アトピー性皮膚炎の発症や悪化を防ぐためには、「皮膚のバリア機能を守ること」と「刺激因子を遠ざけること」**の2点が極めて重要です。
2026年現在の最新の知見に基づいた、今後10年を見据えた具体的な対処法をまとめました。
- 「バリア機能」の維持(保湿の徹底)
皮膚の表面にある角質層が正常に機能していれば、アレルゲンの侵入を防げます。
- 1日2回の保湿: 入浴後(10分以内)だけでなく、朝も保湿剤を塗ることで、1日中バリア機能を維持します。
- 正しい洗浄: 石鹸をしっかり泡立て、手で優しく洗います。ナイロンタオルなどでこすると、バリア機能が物理的に破壊されるため厳禁です。

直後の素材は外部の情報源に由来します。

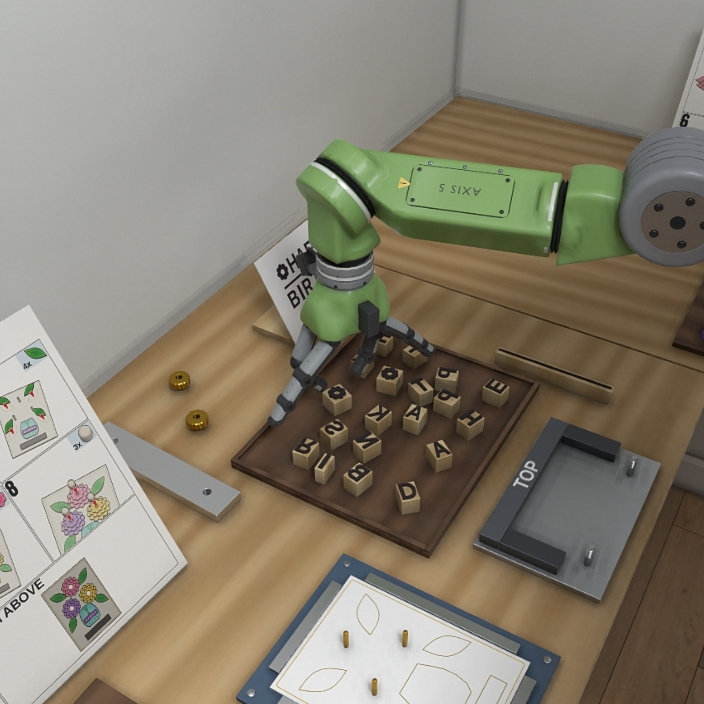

- 38〜40℃のぬるま湯: 熱すぎるお湯は、皮膚の保湿成分であるセラミドを流し出してしまうため、ぬるめのお湯を選んでください。
- 環境因子(アレルゲン・刺激物)の除去
外からの刺激を最小限に抑えます。
- 衣類の素材選び: 化学繊維(ポリエステルやナイロン)は静電気を発生させ、皮膚の痒みを誘発します。肌に直接触れるものは、オーガニックコットン(GOTS認証等)などの低刺激な天然素材を選ぶのが理想的です。
- ダニ・ハウスダスト対策: こまめな掃除と寝具の乾燥を行い、室内環境を清潔に保ちます。

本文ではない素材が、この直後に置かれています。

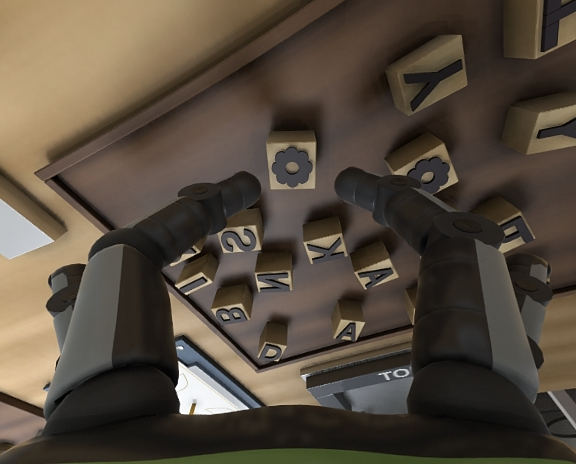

- 汗の処理: 汗は放置すると刺激物になります。汗をかいたら濡れタオルで押さえるように拭くか、早めにシャワーで流してください。
- 腸内環境と食事の管理
免疫の7割は腸にあると言われており、皮膚の状態と密接に関係しています。
- 食物繊維と発酵食品: 腸内細菌叢(マイクロバイオーム)を整えることで、免疫系の過剰反応を抑えます。

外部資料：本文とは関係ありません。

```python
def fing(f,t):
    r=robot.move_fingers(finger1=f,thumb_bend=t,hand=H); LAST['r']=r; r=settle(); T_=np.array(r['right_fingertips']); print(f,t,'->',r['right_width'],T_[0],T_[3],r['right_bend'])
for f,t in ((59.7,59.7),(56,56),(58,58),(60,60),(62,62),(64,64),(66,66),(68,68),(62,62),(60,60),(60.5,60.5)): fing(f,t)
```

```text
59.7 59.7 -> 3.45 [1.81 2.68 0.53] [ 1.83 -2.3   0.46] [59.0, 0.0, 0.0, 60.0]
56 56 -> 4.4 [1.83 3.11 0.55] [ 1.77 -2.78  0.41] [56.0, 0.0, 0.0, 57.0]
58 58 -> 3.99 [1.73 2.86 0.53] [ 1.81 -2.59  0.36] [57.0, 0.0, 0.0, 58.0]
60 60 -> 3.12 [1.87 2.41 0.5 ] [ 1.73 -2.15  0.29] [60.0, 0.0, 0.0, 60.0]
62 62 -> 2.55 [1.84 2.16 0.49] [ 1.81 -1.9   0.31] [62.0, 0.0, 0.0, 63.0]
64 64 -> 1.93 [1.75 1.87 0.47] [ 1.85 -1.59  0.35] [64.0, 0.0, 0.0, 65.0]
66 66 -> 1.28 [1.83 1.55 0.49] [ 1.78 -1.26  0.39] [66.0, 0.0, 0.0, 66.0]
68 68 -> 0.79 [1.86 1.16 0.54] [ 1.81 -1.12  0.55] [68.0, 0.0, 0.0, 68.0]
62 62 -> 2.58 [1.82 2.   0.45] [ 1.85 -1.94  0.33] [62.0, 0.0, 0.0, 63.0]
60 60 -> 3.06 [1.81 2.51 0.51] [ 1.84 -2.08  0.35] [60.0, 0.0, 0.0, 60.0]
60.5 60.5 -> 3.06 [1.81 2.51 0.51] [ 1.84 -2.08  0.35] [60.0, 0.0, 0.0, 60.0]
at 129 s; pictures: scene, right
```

- 良質な脂質の摂取: オメガ3系脂肪酸(魚油や亜麻仁油など)は炎症を抑える働きがあります。逆に、加工食品に含まれる添加物や過剰な糖分は炎症を助長する可能性があります。
- ストレスケアと睡眠
- 自律神経の安定: ストレスは皮膚の痒みを感じる閾値を下げてしまいます。
- 質の高い睡眠: 皮膚の修復は睡眠中に行われます。特に2026年現在はデジタル機器による睡眠の質の低下が懸念されているため、就寝前のスクリーンタイム制限も有効です。